Few things are more terrifying than the prospect of outliving our brains. Unfortunately, on our current trajectory, more than 20% of Americans over 65 can expect to have Alzheimer’s Disease (AD) by 2030.
AD is the most common form of dementia and the sixth leading cause of death in the US. No currently-available treatment meaningfully improves cognitive function in AD, they all just slow the decline.
So, prevention is key.
Ditch the myth that genetics determine your risk. Genes load the weapon. Our lifestyle choices and environment pull the trigger. We don’t just hand down genes, we hand down habits. If you have dementia in the family or a genetic risk factor like ApoE4, then double down on preventive strategies ASAP.
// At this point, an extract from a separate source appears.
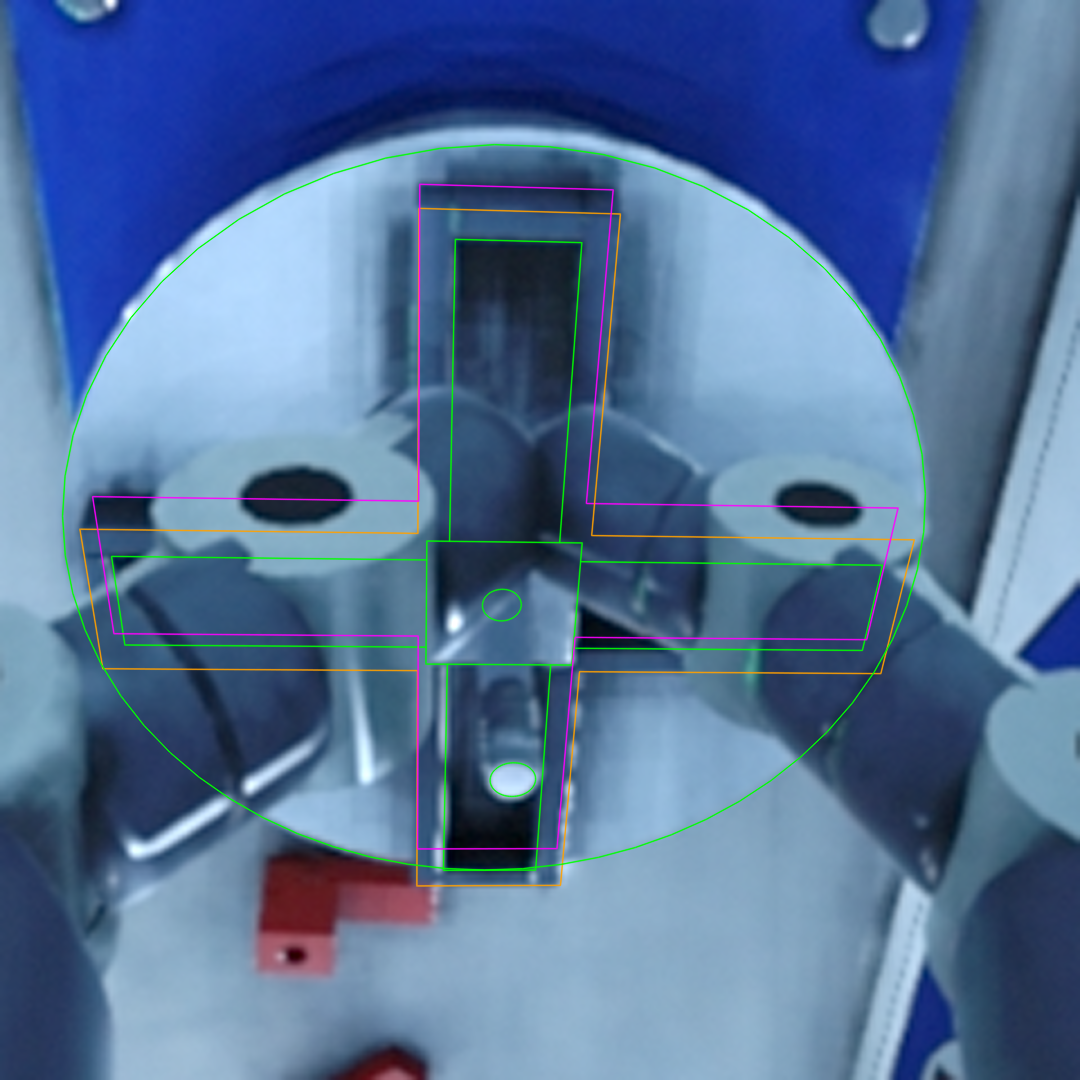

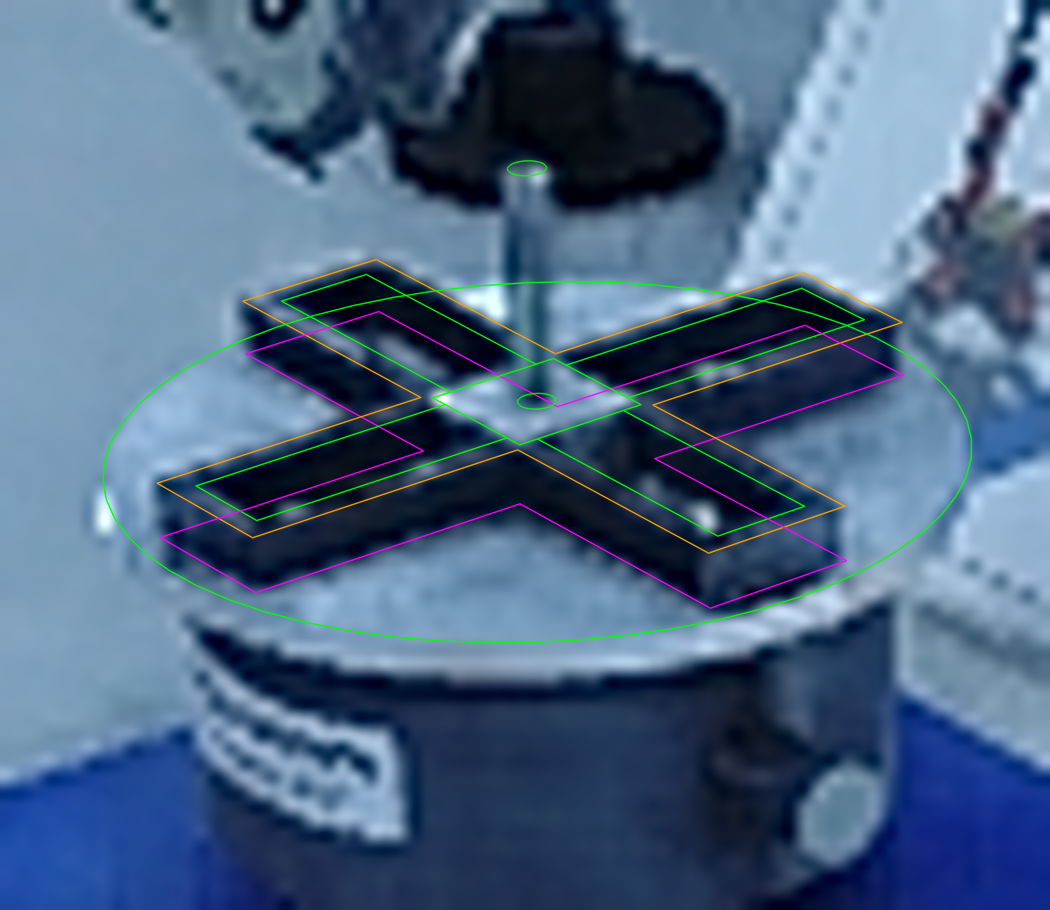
The 2020 Lancet Commission on Dementia Prevention, Intervention and Care reported that the following risk factors contribute to 40% of dementia cases:
- less education
- hearing impairment
- physical inactivity
- traumatic brain injury
- high blood pressure
- social isolation
- air pollution
- excessive alcohol consumption
Brain changes of AD begin decades before the onset, so the earlier we engage preventively, the better.
LifeStyle Strategies to Prevent Alzheimer’s
Fortunately, by adopting a few simple lifestyle strategies, 90% of us can avoid getting Alzheimer’s.
Build brain capacity with lifelong learning, playing a musical instrument, enjoying gardening, games or crafting and staying socially engaged. Socially active people have half the risk of AD.
Failing to address hearing impairment is associated with a 200-500% increased dementia risk (the risk rises with severity). Like a muscle, if you’re not challenging the brain, it will quickly atrophy.
Eating mostly whole food, plant-based Mediterranean diet (LOTS of vegetables, legumes, whole grains, fruit, nuts/seeds, and limited animal products) dramatically reduces risk for AD, vascular dementia, cardiovascular disease, cancer, and all-cause mortality.
It is also critical to work with your provider or nutritionist (particularly those with added training in nutrition or functional medicine) to optimize levels of brain-critical nutrients and assure balanced hormones.
Avoid ultra-processed or sweetened/artificially sweetened foods. Retreat from meat, especially processed meat (deli meats, sausages, and bacon). Replacing <5% of animal protein intake with plant protein reduces risk of diabetes, obesity, mortality and reduces dementia risk 300%. So try “meatless Mondays” aiming for 1-2 vegetarian days per week and 1 plant-based meal daily.
AD risk is more than doubled in sedentary individuals. Simply walking daily is proven to increase brain volume and, as Dr. Daniel Amen loves to say, “when it comes to the brain, size matters.”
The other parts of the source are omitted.